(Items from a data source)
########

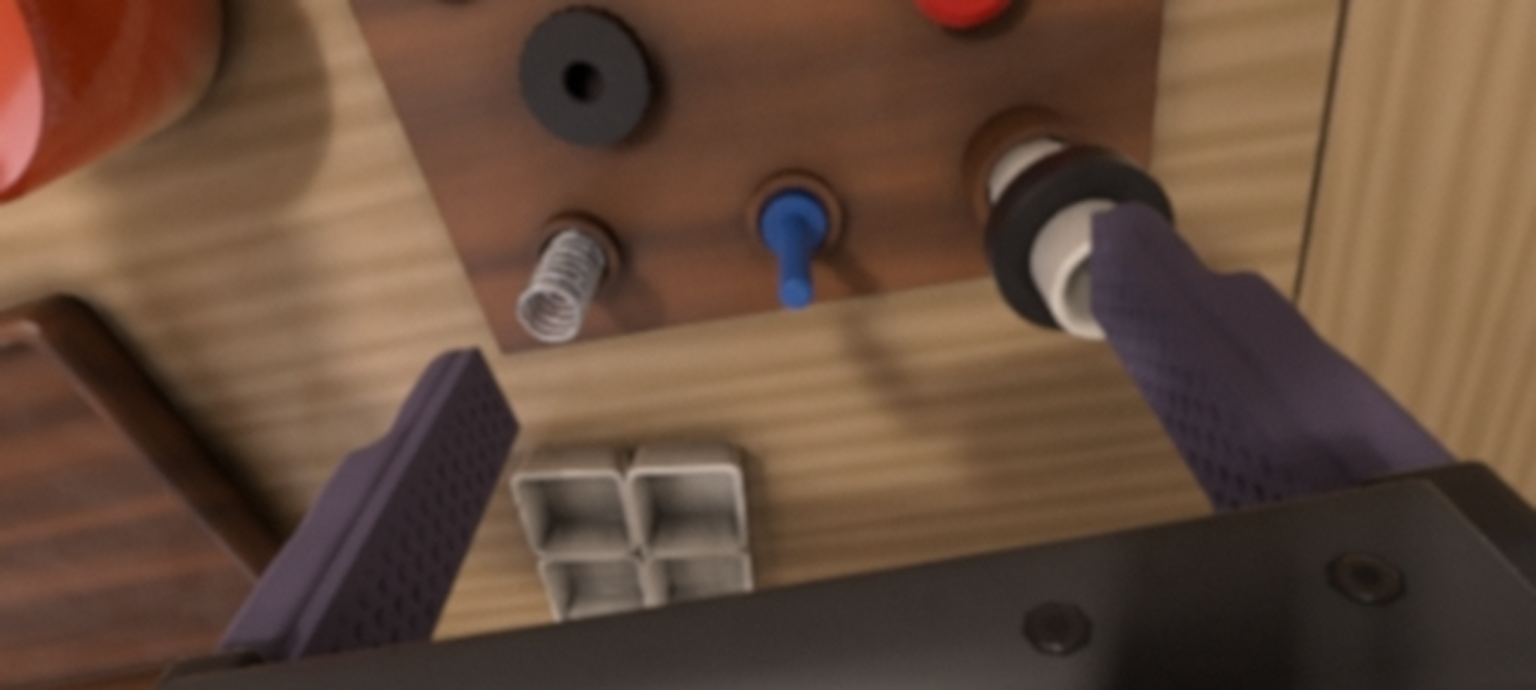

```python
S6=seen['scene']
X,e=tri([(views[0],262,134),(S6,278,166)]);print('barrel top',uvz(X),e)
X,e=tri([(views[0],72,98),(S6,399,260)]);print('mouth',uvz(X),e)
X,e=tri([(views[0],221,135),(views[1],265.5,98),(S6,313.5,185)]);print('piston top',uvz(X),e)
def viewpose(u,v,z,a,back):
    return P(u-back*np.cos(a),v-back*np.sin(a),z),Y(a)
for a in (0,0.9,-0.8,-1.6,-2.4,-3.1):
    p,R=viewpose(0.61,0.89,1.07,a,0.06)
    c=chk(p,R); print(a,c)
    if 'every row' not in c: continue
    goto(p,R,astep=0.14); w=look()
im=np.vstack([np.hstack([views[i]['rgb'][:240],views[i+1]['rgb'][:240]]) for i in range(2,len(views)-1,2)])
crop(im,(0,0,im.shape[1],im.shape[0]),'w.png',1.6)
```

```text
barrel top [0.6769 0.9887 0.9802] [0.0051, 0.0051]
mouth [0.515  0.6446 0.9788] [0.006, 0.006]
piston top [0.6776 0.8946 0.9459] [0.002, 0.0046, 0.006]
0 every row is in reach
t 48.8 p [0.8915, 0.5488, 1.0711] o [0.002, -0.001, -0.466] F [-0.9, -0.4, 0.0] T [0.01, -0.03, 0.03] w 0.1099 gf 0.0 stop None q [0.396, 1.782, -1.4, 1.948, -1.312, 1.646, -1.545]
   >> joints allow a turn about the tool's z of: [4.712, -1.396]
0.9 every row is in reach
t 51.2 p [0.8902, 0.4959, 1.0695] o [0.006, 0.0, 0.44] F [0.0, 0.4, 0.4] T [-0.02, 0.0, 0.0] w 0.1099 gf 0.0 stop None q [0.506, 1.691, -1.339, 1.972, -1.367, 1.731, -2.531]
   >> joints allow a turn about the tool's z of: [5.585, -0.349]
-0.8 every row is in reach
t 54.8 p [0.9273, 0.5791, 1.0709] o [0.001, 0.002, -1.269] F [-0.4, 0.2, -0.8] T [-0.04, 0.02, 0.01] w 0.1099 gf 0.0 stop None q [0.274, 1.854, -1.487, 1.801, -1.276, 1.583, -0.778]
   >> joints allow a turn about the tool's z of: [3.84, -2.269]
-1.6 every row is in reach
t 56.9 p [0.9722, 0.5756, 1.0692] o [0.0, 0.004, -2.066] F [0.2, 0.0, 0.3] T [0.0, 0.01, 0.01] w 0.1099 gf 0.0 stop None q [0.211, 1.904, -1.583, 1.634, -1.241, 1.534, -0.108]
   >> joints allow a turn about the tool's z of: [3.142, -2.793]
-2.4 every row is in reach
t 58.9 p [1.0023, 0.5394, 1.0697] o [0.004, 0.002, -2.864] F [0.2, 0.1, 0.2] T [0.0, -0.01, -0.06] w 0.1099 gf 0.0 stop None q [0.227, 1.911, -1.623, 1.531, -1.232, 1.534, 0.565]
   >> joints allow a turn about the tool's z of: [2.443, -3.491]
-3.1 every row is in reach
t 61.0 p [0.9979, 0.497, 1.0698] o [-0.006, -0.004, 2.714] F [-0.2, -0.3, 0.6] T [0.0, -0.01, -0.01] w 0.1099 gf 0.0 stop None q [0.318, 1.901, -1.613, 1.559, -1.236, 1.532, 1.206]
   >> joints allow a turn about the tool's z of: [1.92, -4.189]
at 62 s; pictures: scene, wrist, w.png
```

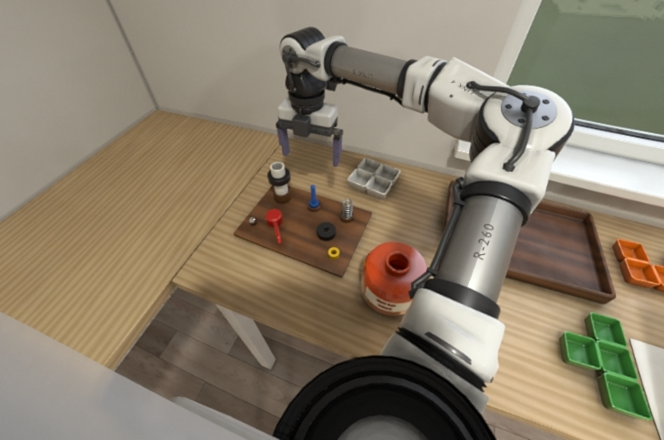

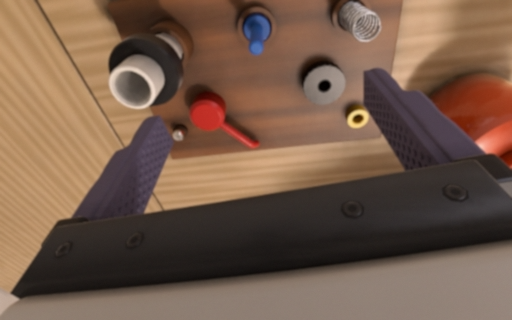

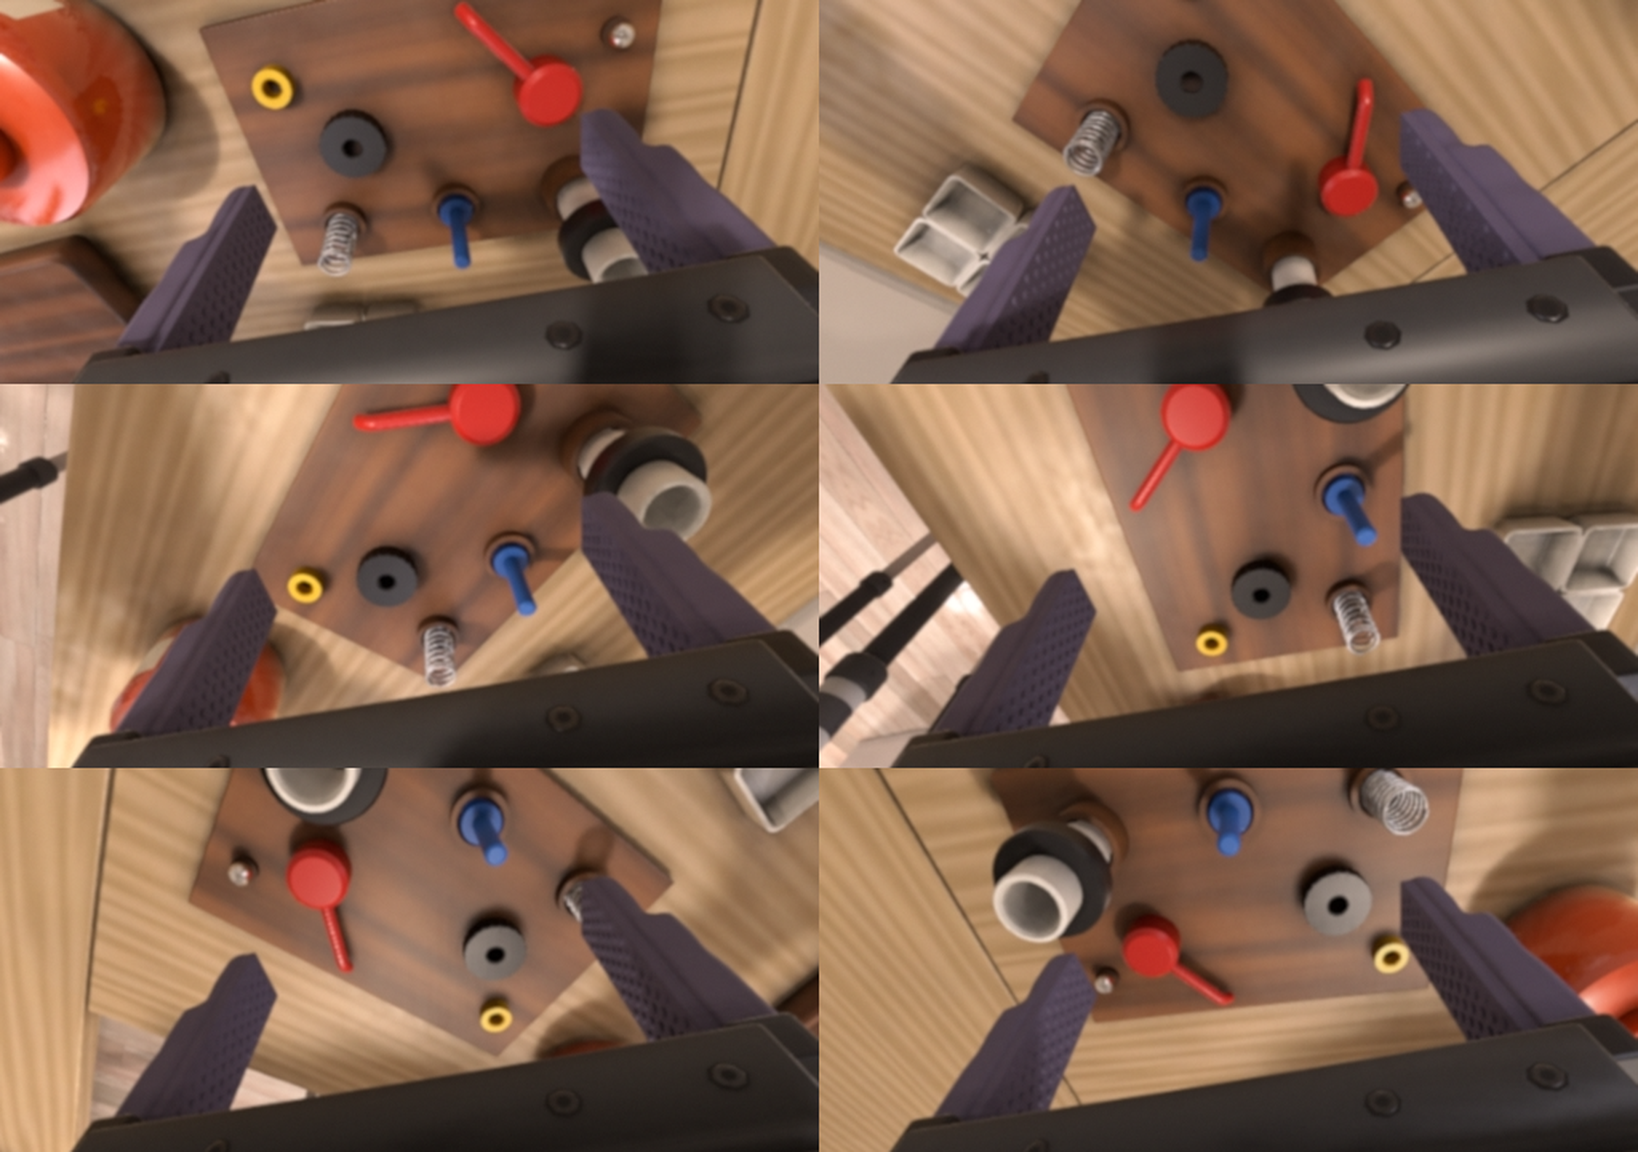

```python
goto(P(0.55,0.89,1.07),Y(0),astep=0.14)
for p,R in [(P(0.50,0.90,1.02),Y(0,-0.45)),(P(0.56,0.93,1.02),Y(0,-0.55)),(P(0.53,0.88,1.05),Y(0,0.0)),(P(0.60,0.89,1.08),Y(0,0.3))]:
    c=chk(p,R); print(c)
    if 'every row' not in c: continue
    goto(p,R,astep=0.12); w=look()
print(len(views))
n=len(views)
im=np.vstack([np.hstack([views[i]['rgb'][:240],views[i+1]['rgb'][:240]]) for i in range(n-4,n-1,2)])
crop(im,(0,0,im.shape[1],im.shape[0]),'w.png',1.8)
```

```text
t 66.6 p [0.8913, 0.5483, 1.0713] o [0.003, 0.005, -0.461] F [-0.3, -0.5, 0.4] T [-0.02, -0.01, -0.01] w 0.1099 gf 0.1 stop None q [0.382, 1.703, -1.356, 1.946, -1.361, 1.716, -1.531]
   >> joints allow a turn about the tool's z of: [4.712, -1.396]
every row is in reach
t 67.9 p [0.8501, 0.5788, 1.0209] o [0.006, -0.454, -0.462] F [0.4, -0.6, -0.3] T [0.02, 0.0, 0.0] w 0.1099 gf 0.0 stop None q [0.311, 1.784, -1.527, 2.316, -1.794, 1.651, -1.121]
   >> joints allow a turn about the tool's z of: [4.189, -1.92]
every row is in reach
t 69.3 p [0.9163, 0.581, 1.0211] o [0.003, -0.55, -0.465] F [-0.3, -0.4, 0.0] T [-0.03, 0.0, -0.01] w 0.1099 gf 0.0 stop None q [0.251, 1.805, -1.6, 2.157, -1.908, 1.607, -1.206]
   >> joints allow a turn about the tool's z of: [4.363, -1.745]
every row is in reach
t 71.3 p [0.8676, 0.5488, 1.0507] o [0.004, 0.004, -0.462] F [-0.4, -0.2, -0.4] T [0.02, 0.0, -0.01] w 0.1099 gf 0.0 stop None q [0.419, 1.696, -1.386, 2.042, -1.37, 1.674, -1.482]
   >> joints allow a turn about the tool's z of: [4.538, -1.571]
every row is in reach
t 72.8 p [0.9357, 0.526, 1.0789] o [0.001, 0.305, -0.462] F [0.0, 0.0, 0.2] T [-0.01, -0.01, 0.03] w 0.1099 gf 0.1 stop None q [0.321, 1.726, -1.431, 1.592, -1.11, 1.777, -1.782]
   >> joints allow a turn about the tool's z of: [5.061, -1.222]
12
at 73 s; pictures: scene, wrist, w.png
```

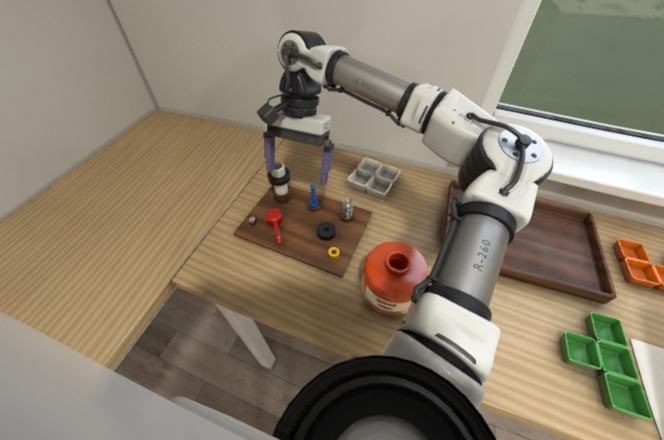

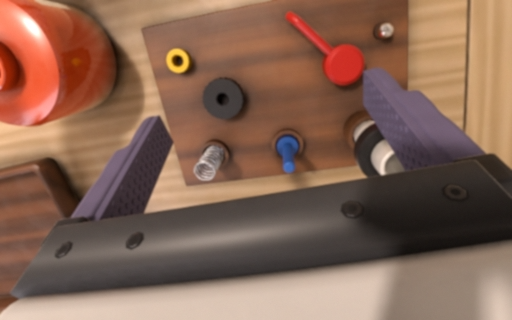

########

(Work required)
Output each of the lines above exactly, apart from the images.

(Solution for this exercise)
```python
S6=seen['scene']
X,e=tri([(views[0],262,134),(S6,278,166)]);print('barrel top',uvz(X),e)
X,e=tri([(views[0],72,98),(S6,399,260)]);print('mouth',uvz(X),e)
X,e=tri([(views[0],221,135),(views[1],265.5,98),(S6,313.5,185)]);print('piston top',uvz(X),e)
def viewpose(u,v,z,a,back):
    return P(u-back*np.cos(a),v-back*np.sin(a),z),Y(a)
for a in (0,0.9,-0.8,-1.6,-2.4,-3.1):
    p,R=viewpose(0.61,0.89,1.07,a,0.06)
    c=chk(p,R); print(a,c)
    if 'every row' not in c: continue
    goto(p,R,astep=0.14); w=look()
im=np.vstack([np.hstack([views[i]['rgb'][:240],views[i+1]['rgb'][:240]]) for i in range(2,len(views)-1,2)])
crop(im,(0,0,im.shape[1],im.shape[0]),'w.png',1.6)
```

```text
barrel top [0.6769 0.9887 0.9802] [0.0051, 0.0051]
mouth [0.515  0.6446 0.9788] [0.006, 0.006]
piston top [0.6776 0.8946 0.9459] [0.002, 0.0046, 0.006]
0 every row is in reach
t 48.8 p [0.8915, 0.5488, 1.0711] o [0.002, -0.001, -0.466] F [-0.9, -0.4, 0.0] T [0.01, -0.03, 0.03] w 0.1099 gf 0.0 stop None q [0.396, 1.782, -1.4, 1.948, -1.312, 1.646, -1.545]
   >> joints allow a turn about the tool's z of: [4.712, -1.396]
0.9 every row is in reach
t 51.2 p [0.8902, 0.4959, 1.0695] o [0.006, 0.0, 0.44] F [0.0, 0.4, 0.4] T [-0.02, 0.0, 0.0] w 0.1099 gf 0.0 stop None q [0.506, 1.691, -1.339, 1.972, -1.367, 1.731, -2.531]
   >> joints allow a turn about the tool's z of: [5.585, -0.349]
-0.8 every row is in reach
t 54.8 p [0.9273, 0.5791, 1.0709] o [0.001, 0.002, -1.269] F [-0.4, 0.2, -0.8] T [-0.04, 0.02, 0.01] w 0.1099 gf 0.0 stop None q [0.274, 1.854, -1.487, 1.801, -1.276, 1.583, -0.778]
   >> joints allow a turn about the tool's z of: [3.84, -2.269]
-1.6 every row is in reach
t 56.9 p [0.9722, 0.5756, 1.0692] o [0.0, 0.004, -2.066] F [0.2, 0.0, 0.3] T [0.0, 0.01, 0.01] w 0.1099 gf 0.0 stop None q [0.211, 1.904, -1.583, 1.634, -1.241, 1.534, -0.108]
   >> joints allow a turn about the tool's z of: [3.142, -2.793]
-2.4 every row is in reach
t 58.9 p [1.0023, 0.5394, 1.0697] o [0.004, 0.002, -2.864] F [0.2, 0.1, 0.2] T [0.0, -0.01, -0.06] w 0.1099 gf 0.0 stop None q [0.227, 1.911, -1.623, 1.531, -1.232, 1.534, 0.565]
   >> joints allow a turn about the tool's z of: [2.443, -3.491]
-3.1 every row is in reach
t 61.0 p [0.9979, 0.497, 1.0698] o [-0.006, -0.004, 2.714] F [-0.2, -0.3, 0.6] T [0.0, -0.01, -0.01] w 0.1099 gf 0.0 stop None q [0.318, 1.901, -1.613, 1.559, -1.236, 1.532, 1.206]
   >> joints allow a turn about the tool's z of: [1.92, -4.189]
at 62 s; pictures: scene, wrist, w.png
```




```python
goto(P(0.55,0.89,1.07),Y(0),astep=0.14)
for p,R in [(P(0.50,0.90,1.02),Y(0,-0.45)),(P(0.56,0.93,1.02),Y(0,-0.55)),(P(0.53,0.88,1.05),Y(0,0.0)),(P(0.60,0.89,1.08),Y(0,0.3))]:
    c=chk(p,R); print(c)
    if 'every row' not in c: continue
    goto(p,R,astep=0.12); w=look()
print(len(views))
n=len(views)
im=np.vstack([np.hstack([views[i]['rgb'][:240],views[i+1]['rgb'][:240]]) for i in range(n-4,n-1,2)])
crop(im,(0,0,im.shape[1],im.shape[0]),'w.png',1.8)
```

```text
t 66.6 p [0.8913, 0.5483, 1.0713] o [0.003, 0.005, -0.461] F [-0.3, -0.5, 0.4] T [-0.02, -0.01, -0.01] w 0.1099 gf 0.1 stop None q [0.382, 1.703, -1.356, 1.946, -1.361, 1.716, -1.531]
   >> joints allow a turn about the tool's z of: [4.712, -1.396]
every row is in reach
t 67.9 p [0.8501, 0.5788, 1.0209] o [0.006, -0.454, -0.462] F [0.4, -0.6, -0.3] T [0.02, 0.0, 0.0] w 0.1099 gf 0.0 stop None q [0.311, 1.784, -1.527, 2.316, -1.794, 1.651, -1.121]
   >> joints allow a turn about the tool's z of: [4.189, -1.92]
every row is in reach
t 69.3 p [0.9163, 0.581, 1.0211] o [0.003, -0.55, -0.465] F [-0.3, -0.4, 0.0] T [-0.03, 0.0, -0.01] w 0.1099 gf 0.0 stop None q [0.251, 1.805, -1.6, 2.157, -1.908, 1.607, -1.206]
   >> joints allow a turn about the tool's z of: [4.363, -1.745]
every row is in reach
t 71.3 p [0.8676, 0.5488, 1.0507] o [0.004, 0.004, -0.462] F [-0.4, -0.2, -0.4] T [0.02, 0.0, -0.01] w 0.1099 gf 0.0 stop None q [0.419, 1.696, -1.386, 2.042, -1.37, 1.674, -1.482]
   >> joints allow a turn about the tool's z of: [4.538, -1.571]
every row is in reach
t 72.8 p [0.9357, 0.526, 1.0789] o [0.001, 0.305, -0.462] F [0.0, 0.0, 0.2] T [-0.01, -0.01, 0.03] w 0.1099 gf 0.1 stop None q [0.321, 1.726, -1.431, 1.592, -1.11, 1.777, -1.782]
   >> joints allow a turn about the tool's z of: [5.061, -1.222]
12
at 73 s; pictures: scene, wrist, w.png
```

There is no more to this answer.